Well, here I am. 4 years post diagnosis. It feels like forever ago but also like yesterday. I'll never forget that day, the day my life changed more than ever before and the day that life became so much valuable to me than ever before. 

Let me get one thing straight: I do not post stuff about my melanoma to garner sympathy or to dwell on all I went through, I only post out of obligation to keep a dialogue of awareness amongst all who will listen, and think about their skin. When I was diagnosed I still didn't believe that melanoma could actually kill me, and I believed that because I was young I was immune to death, and I felt like most people thought the same way about the disease, which scared me into wanting to raise awareness. I did what I wanted to do, and felt like I made my difference, and to be honest it's hard to stay active when all you want to do is just move on, forget a little about it all, be "normal" again. Which I never will be but that's ok. Either way, at least once a year I will share bits of my year and a half experience with actively fighting the illness with surgery and treatment, and hopefully my experience is enough to scare other young people out of using tanning beds or baking in the sun without SPF. Yes, I'm trying to scare people out of those habits, because I've noticed that you can "raise awareness" but if you don't also "raise fear" people are less likely to stop tanning. 


I like these four pictures because they say a lot of the physical side of melanoma. Surgery. Nurses. Tubes. Blood. Sores. Pain. Melanoma hurt. There was a lot of physical hell during that year and a half. My body had turned against me, and living in it was utter hell. After my surgery I came down with lymphedema, which is a buildup of fluid in a limb, in my case my leg. I didn't walk normally for almost 6 months after, and in my dreams sometimes I still limp. It's amazing that the body can return to almost normal with time and healing, and all that is left is the scars to remind you.

Melanoma hurt. I remember the second week of treatment, I had every weekend off so Saturday came and I wanted to join some friends at a movie at west ed. I got out of the vehicle at the mall and my legs crumpled beneath me, I felt like a marionette. I could not stand on my own. I went home, feeling defeated, feeling like I was dying, like I couldn't even keep my eyes open and wondered if they would ever open again. I wondered how I was going to get through a year of this medicine that might improve my chances of survival. I wondered who I was going to become as a result of this, and who I was going to be now while in the haze of this illness. I felt like I was trapped inside of a shell. The reality of what I was going through hit me just then. 

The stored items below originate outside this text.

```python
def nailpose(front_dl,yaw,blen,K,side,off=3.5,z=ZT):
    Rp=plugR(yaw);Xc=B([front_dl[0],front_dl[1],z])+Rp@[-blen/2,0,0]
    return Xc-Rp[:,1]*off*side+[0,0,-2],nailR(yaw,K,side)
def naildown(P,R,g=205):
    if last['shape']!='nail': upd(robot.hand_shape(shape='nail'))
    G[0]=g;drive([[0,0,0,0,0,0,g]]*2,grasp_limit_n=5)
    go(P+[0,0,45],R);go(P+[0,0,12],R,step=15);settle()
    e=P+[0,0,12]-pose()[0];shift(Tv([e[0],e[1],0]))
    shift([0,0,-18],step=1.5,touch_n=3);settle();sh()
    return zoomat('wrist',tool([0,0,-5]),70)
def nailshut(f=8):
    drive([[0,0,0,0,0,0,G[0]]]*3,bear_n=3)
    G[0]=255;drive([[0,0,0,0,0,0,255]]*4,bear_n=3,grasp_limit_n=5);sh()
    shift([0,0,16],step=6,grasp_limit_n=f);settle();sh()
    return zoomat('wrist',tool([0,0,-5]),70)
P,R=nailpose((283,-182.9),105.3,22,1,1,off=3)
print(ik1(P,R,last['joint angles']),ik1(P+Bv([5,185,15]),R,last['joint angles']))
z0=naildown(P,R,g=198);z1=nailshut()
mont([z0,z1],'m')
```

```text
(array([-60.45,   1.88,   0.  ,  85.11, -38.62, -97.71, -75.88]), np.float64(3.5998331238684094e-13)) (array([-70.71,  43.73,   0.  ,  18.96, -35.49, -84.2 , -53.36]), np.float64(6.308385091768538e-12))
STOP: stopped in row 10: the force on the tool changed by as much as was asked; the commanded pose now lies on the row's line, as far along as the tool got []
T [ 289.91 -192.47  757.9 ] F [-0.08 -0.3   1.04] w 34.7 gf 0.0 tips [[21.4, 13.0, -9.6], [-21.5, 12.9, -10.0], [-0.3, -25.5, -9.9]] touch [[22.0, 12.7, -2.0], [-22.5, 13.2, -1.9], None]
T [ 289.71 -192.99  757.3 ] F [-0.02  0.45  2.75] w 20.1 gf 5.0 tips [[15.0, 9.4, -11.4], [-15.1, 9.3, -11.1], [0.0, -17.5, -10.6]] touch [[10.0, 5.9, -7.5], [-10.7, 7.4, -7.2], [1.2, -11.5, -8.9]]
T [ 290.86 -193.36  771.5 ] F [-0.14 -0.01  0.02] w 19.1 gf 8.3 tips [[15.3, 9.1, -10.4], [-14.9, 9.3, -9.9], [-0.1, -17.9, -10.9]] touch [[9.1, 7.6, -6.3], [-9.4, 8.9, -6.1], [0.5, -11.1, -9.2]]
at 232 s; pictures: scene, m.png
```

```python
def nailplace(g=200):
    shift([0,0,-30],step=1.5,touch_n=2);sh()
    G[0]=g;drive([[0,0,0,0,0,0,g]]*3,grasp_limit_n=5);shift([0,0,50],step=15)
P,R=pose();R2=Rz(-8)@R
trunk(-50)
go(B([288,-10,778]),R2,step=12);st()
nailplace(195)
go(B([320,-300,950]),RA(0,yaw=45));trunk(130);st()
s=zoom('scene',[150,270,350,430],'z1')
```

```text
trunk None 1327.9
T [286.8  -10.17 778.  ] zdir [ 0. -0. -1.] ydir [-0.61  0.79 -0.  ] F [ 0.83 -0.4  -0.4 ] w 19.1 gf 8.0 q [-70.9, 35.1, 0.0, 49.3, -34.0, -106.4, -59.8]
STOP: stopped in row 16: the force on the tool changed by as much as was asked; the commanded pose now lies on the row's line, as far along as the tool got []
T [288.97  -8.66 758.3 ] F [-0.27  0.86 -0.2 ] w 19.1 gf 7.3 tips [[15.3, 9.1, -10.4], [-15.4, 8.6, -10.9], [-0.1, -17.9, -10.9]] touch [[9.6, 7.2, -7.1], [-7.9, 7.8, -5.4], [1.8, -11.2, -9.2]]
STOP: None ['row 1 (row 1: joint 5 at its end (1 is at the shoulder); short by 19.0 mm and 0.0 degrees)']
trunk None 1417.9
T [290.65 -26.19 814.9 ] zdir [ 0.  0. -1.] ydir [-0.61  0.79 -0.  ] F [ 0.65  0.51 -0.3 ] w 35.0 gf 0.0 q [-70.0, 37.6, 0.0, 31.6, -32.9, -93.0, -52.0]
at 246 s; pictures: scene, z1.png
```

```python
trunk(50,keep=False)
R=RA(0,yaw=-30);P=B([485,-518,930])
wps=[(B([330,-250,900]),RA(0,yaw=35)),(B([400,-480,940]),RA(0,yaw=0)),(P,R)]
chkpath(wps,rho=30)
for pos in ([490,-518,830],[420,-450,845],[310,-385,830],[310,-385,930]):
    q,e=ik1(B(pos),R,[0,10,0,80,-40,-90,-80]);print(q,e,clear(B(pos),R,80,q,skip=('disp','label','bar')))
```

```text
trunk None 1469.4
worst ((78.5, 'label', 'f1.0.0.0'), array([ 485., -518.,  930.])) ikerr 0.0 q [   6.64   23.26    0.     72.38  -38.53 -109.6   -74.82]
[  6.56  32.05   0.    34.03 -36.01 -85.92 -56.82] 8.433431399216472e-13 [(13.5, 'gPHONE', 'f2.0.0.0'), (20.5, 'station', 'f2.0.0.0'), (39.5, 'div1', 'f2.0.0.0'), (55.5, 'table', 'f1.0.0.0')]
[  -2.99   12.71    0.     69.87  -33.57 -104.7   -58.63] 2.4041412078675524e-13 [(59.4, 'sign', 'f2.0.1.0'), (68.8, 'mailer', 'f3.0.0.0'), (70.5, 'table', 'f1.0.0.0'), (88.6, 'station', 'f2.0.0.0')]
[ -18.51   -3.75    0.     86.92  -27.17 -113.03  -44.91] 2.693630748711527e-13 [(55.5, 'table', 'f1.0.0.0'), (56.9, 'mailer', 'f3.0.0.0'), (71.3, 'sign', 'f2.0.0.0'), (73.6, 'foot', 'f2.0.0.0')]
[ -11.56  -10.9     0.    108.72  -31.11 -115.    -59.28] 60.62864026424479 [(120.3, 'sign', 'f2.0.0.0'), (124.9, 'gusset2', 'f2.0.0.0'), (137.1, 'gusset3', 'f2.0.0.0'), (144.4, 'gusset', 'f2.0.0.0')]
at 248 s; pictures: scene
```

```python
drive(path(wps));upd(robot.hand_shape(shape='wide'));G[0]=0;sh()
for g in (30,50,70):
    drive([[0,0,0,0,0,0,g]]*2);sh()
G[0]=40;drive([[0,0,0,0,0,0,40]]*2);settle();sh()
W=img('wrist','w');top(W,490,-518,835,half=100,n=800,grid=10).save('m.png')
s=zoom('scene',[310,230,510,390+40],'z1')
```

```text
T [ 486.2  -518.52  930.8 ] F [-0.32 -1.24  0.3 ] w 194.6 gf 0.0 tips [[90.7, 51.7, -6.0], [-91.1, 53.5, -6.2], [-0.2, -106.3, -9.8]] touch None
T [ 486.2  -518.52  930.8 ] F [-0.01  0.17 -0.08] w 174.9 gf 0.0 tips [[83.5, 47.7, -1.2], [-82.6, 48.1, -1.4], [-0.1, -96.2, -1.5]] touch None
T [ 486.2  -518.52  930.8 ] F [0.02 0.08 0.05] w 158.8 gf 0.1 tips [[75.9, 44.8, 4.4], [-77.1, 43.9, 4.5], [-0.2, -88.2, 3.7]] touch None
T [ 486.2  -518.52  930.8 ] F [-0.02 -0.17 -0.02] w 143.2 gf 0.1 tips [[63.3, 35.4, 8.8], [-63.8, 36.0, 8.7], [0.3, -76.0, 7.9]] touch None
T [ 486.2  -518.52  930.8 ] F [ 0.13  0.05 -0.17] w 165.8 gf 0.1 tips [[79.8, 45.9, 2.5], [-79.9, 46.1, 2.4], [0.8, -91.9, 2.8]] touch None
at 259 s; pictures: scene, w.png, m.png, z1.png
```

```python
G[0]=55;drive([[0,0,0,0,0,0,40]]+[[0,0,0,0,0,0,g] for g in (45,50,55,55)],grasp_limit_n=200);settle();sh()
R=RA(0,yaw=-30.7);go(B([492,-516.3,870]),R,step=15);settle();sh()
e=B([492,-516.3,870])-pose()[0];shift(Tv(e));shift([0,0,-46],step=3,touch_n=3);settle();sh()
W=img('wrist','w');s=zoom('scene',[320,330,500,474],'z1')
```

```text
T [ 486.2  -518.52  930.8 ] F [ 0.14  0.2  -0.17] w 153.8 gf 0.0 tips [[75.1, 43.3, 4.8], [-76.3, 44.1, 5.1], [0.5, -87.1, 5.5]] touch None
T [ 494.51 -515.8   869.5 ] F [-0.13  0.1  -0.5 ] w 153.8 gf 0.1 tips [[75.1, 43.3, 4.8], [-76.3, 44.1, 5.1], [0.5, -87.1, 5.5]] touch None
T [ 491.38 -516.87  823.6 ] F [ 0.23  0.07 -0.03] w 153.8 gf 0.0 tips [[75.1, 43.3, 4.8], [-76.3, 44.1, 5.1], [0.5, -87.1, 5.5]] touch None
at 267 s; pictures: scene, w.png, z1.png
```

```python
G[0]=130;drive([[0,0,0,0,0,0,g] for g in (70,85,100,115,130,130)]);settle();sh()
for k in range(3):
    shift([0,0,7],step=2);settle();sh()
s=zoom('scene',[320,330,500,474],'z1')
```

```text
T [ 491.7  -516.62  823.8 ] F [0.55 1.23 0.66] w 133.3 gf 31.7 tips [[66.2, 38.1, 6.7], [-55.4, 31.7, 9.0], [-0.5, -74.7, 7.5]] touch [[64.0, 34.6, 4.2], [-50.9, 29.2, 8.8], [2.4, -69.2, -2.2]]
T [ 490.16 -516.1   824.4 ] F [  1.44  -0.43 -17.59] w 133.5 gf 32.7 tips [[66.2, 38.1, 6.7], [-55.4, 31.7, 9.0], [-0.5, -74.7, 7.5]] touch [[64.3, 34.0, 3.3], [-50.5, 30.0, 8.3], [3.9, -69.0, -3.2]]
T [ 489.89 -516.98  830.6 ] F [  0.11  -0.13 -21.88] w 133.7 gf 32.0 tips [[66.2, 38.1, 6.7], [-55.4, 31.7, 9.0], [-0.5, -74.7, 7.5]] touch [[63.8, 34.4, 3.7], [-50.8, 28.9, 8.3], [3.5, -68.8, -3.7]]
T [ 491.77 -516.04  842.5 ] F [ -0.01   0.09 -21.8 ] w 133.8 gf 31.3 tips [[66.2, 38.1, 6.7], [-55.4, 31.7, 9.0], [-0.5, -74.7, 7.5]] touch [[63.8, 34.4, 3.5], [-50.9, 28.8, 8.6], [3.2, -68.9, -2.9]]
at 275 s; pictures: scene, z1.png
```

I got sicker and sicker that weekend, and it went beyond the typical side effects for the drug. I truly felt like I was going to die. Every second felt like agony and my body was angry. So tired, I slept all the way trough that weekend.

Monday comes and I go to the cross cancer institute to see my oncologist. I saw him every Monday for months. Mondays are clinic day, so the halls are filled with sick people waiting to see their doc. It's the worst place in the world to me. I remember feeling so horrible I considered asking for a wheelchair because walking was hard, both from lymphedema and just general weakness from the drugs, but I didn't, because one thing I hate is looking like a pussy. Ha.

I got my blood checked and they told me keep up the water but they'd delay my next infusion until they saw my lab results, so go home a while. I remember my dad picking me up, going to my parents and my brother was there, and I lay on the couch while they ate lunch, and I may have had one or two bites. Then a while later the cross called me and said that I had zero liver enzymes and zero white blood cell count, so I was really very ill. Take a week off they said, and next week we will resume at half the dose.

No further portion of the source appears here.